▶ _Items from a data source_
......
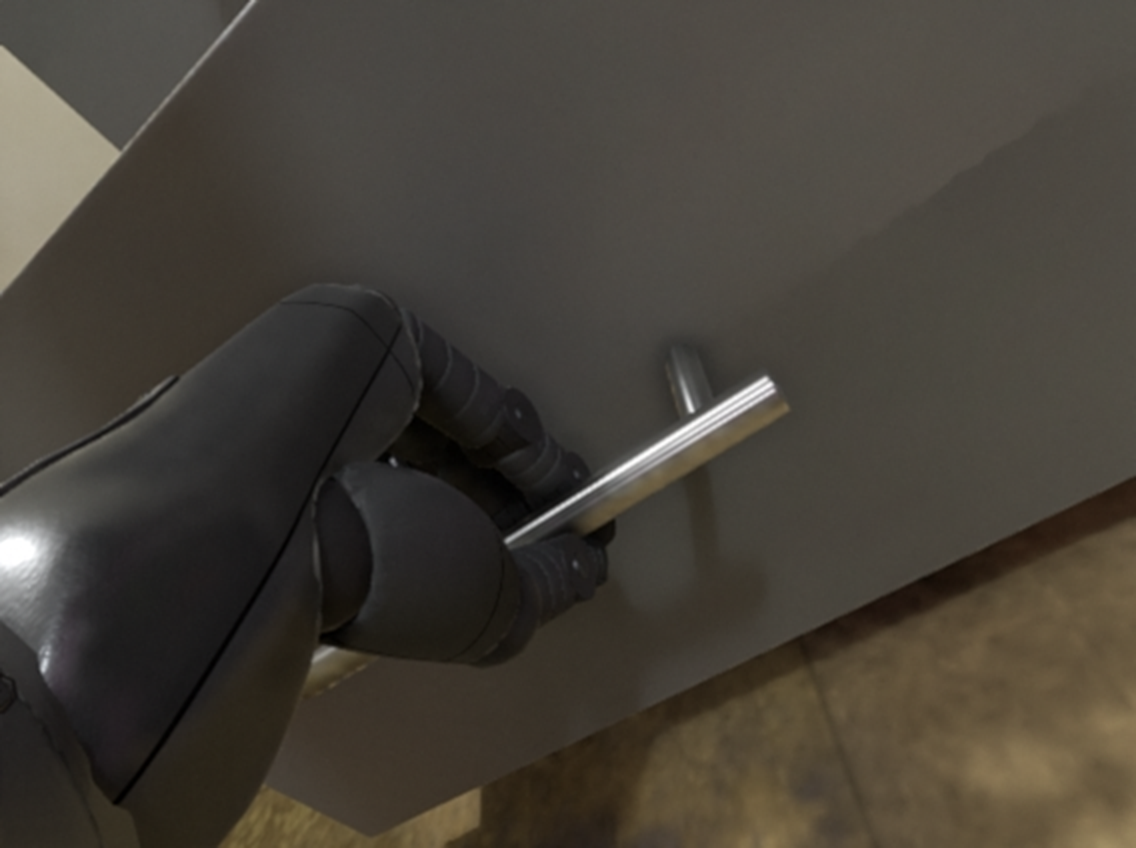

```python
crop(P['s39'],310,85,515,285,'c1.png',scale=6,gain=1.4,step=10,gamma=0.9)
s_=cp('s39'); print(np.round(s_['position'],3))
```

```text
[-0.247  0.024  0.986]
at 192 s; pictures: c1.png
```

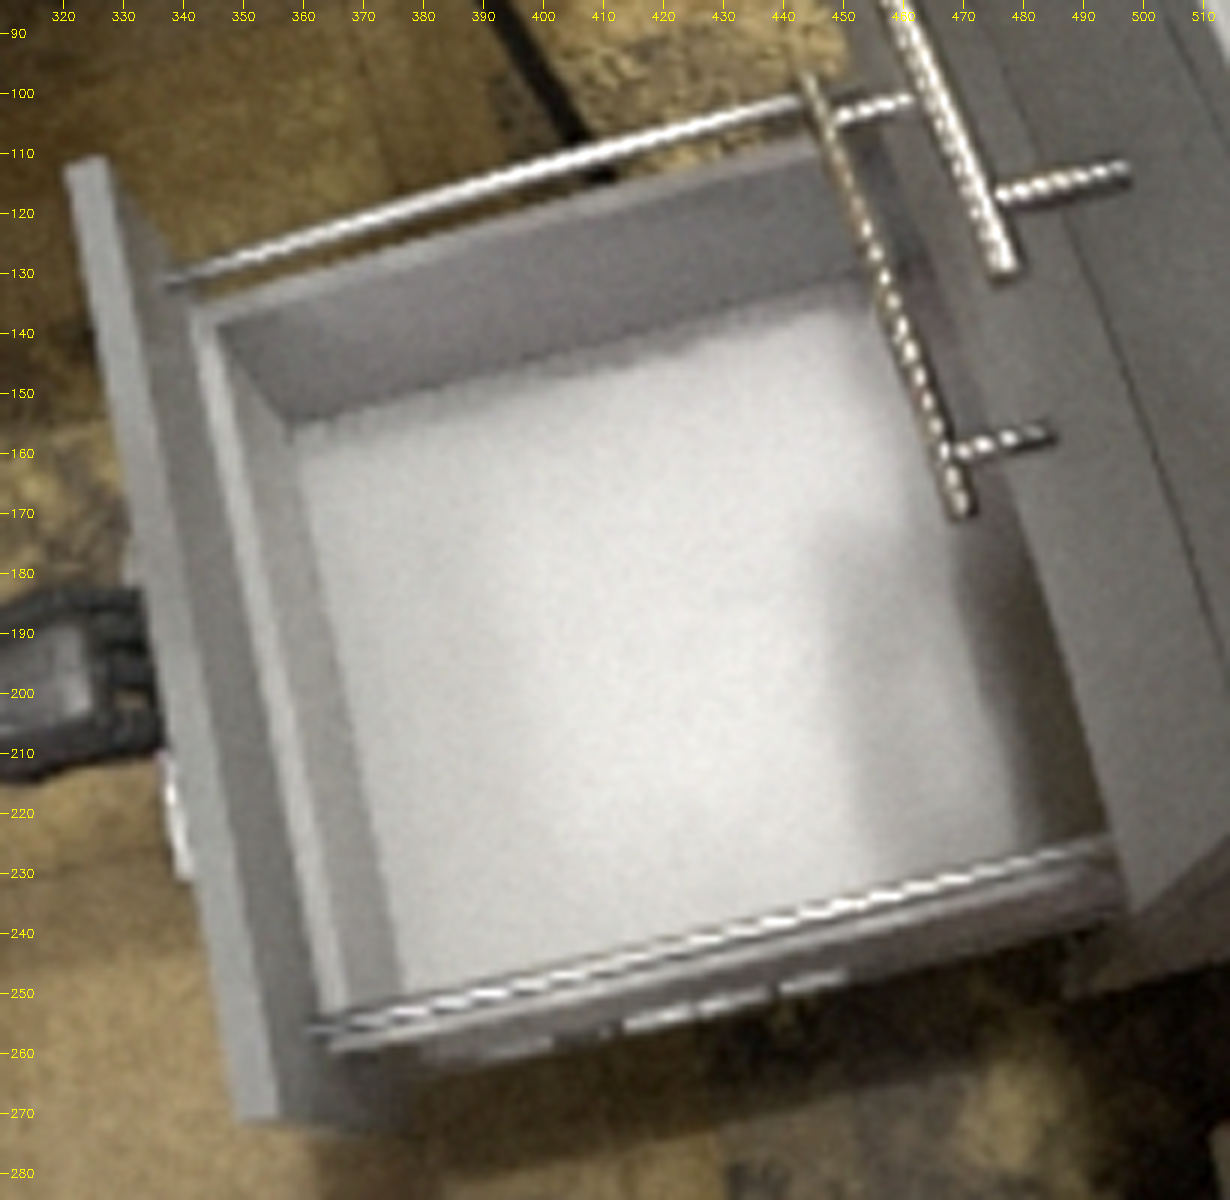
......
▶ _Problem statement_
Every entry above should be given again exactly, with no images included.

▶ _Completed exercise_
```python
crop(P['s39'],310,85,515,285,'c1.png',scale=6,gain=1.4,step=10,gamma=0.9)
s_=cp('s39'); print(np.round(s_['position'],3))
```

```text
[-0.247  0.024  0.986]
at 192 s; pictures: c1.png
```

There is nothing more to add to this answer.